En vigueur depuis le 13 septembre 2021, le passeport vaccinal permet aux commerces, notamment les restaurants, salles de cinéma et gyms, de maintenir leurs activités, fait-elle valoir.

Or, la santé publique de la province estime que le variant Omicron pourrait signer la fin de la pandémie.Le passeport vaccinal ne sera plus nécessaire à un certain point, rappelle la Dre Henry.

« Je crois que nous connaîtrons un été plus doux, où nous n’aurons plus besoin des restrictions que nous avons en place. »

— Une citation de  Dre Bonnie Henry, médecin-hygiéniste en chef de la C.-B.
    Notre dossier COVID-19 : ce qu'il faut savoir

    Près de 1000 personnes hospitalisées

    Pour le moment, la pandémie ne semble pas s'essouffler et le personnel médical, déjà épuisé, n’est pas au bout de ses peines, le pic d'hospitalisations n'étant pas atteint.

    Les hospitalisations liées à la COVID-19 ne cessent d’augmenter pour atteindre des sommets jusqu’ici inégalés, sur fond de délestage et de réduction de services médicaux. Mardi, 985 personnes positives à la COVID-19 étaient hospitalisées, dont 144 nécessitaient des soins intensifs.

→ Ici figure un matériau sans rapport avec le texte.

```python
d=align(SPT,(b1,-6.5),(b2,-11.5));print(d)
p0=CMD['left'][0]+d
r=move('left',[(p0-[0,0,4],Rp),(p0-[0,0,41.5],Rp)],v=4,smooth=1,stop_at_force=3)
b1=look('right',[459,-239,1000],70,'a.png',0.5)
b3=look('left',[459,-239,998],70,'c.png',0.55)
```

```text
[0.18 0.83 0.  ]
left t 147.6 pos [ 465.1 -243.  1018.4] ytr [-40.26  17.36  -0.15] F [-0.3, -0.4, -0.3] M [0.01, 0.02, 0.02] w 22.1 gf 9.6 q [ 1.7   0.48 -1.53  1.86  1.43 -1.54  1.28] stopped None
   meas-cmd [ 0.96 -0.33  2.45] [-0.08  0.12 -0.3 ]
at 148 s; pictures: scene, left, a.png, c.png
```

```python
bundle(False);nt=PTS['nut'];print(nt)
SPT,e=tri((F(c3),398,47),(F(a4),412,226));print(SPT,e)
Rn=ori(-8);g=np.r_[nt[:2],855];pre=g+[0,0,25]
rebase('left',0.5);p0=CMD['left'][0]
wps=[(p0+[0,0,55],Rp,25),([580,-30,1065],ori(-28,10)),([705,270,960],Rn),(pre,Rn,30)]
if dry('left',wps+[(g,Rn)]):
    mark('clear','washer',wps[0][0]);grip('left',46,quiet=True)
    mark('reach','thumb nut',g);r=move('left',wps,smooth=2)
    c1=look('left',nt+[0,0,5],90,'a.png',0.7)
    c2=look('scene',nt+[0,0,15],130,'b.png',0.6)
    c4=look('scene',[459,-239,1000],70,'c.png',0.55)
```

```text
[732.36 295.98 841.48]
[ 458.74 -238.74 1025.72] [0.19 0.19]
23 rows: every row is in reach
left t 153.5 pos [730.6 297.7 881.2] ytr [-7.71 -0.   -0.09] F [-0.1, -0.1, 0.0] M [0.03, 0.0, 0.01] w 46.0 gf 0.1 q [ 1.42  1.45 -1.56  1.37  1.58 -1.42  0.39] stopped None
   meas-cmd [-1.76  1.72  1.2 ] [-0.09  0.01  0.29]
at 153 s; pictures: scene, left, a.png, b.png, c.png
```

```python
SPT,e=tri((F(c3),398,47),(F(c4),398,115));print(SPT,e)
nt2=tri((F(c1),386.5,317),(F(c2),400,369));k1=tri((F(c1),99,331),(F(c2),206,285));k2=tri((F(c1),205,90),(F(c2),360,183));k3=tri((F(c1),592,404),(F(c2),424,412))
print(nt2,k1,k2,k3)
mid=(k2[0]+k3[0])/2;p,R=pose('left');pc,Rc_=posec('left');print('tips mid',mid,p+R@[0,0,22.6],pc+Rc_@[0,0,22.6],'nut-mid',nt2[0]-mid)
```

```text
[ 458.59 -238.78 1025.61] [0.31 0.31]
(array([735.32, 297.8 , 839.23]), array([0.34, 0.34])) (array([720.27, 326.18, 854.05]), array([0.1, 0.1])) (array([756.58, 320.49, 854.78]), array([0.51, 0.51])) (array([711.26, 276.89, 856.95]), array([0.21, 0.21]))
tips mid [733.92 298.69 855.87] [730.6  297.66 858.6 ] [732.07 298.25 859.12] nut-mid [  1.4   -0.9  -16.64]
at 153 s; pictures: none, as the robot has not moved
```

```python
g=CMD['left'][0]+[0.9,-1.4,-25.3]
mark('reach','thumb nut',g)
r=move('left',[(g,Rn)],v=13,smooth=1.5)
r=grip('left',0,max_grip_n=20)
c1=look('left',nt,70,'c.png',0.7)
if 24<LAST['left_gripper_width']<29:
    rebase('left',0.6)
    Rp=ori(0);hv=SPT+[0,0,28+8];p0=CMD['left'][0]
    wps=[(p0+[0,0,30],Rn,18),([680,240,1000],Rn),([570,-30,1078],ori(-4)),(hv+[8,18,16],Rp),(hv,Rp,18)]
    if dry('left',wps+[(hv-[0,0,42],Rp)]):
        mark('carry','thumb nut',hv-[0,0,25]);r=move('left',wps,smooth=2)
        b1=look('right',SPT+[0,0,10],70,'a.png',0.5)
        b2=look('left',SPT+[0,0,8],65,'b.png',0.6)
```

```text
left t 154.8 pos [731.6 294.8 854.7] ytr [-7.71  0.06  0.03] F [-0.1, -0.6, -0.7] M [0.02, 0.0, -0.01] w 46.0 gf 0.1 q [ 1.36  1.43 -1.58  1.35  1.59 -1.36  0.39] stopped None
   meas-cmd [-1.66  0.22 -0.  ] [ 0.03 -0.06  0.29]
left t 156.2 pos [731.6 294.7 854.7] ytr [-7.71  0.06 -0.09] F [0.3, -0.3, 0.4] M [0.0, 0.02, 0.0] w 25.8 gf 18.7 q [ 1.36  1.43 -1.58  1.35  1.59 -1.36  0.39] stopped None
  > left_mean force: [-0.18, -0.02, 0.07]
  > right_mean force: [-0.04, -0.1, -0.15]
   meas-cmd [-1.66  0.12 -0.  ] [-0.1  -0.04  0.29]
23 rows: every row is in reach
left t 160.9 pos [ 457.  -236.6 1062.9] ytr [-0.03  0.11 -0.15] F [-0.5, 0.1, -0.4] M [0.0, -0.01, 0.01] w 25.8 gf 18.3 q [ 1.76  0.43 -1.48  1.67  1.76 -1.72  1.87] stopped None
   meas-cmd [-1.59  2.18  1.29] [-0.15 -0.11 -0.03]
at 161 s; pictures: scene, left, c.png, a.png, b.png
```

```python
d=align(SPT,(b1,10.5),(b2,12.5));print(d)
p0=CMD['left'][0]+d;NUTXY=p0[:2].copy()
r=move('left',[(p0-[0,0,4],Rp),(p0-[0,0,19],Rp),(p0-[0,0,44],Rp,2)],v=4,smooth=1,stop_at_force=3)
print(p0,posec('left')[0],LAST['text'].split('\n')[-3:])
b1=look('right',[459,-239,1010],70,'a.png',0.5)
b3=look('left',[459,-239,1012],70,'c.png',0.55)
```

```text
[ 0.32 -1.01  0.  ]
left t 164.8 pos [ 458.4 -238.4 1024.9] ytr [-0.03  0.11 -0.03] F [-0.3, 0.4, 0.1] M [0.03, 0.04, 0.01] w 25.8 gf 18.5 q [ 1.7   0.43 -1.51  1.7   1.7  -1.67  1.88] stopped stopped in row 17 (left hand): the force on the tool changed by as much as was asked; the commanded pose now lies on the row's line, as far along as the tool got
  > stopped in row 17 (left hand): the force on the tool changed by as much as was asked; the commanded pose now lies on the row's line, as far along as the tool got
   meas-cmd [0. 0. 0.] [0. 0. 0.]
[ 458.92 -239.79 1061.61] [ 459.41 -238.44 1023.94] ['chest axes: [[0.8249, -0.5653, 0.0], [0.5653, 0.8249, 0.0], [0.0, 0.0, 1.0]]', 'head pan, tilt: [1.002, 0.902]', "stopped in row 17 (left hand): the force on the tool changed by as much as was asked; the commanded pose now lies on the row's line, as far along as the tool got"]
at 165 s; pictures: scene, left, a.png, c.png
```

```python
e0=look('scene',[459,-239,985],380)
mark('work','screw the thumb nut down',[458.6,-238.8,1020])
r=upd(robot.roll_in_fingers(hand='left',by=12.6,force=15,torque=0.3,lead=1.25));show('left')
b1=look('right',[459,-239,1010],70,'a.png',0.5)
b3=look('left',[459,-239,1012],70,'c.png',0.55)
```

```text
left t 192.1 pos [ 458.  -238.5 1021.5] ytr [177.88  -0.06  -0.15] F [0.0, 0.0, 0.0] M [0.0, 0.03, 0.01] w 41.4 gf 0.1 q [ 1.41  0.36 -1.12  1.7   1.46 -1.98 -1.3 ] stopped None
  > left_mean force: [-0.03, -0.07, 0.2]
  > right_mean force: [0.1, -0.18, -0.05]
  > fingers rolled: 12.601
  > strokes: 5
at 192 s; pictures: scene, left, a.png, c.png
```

    Avec 9050 lits occupés sur 11 582, la capacité hospitalière n’est pas encore atteinte, selon le ministre de la Santé, Adrian Dix. Toutefois, l’absentéisme du personnel commence à se faire sentir, admet-il.

    Si la province a récemment modifié sa stratégie de gestion de la pandémie, les messages lancés mardi sont les mêmes : faites-vous vacciner, prenez des précautions de distanciation physique, isolez-vous lors d’apparitions de symptômes.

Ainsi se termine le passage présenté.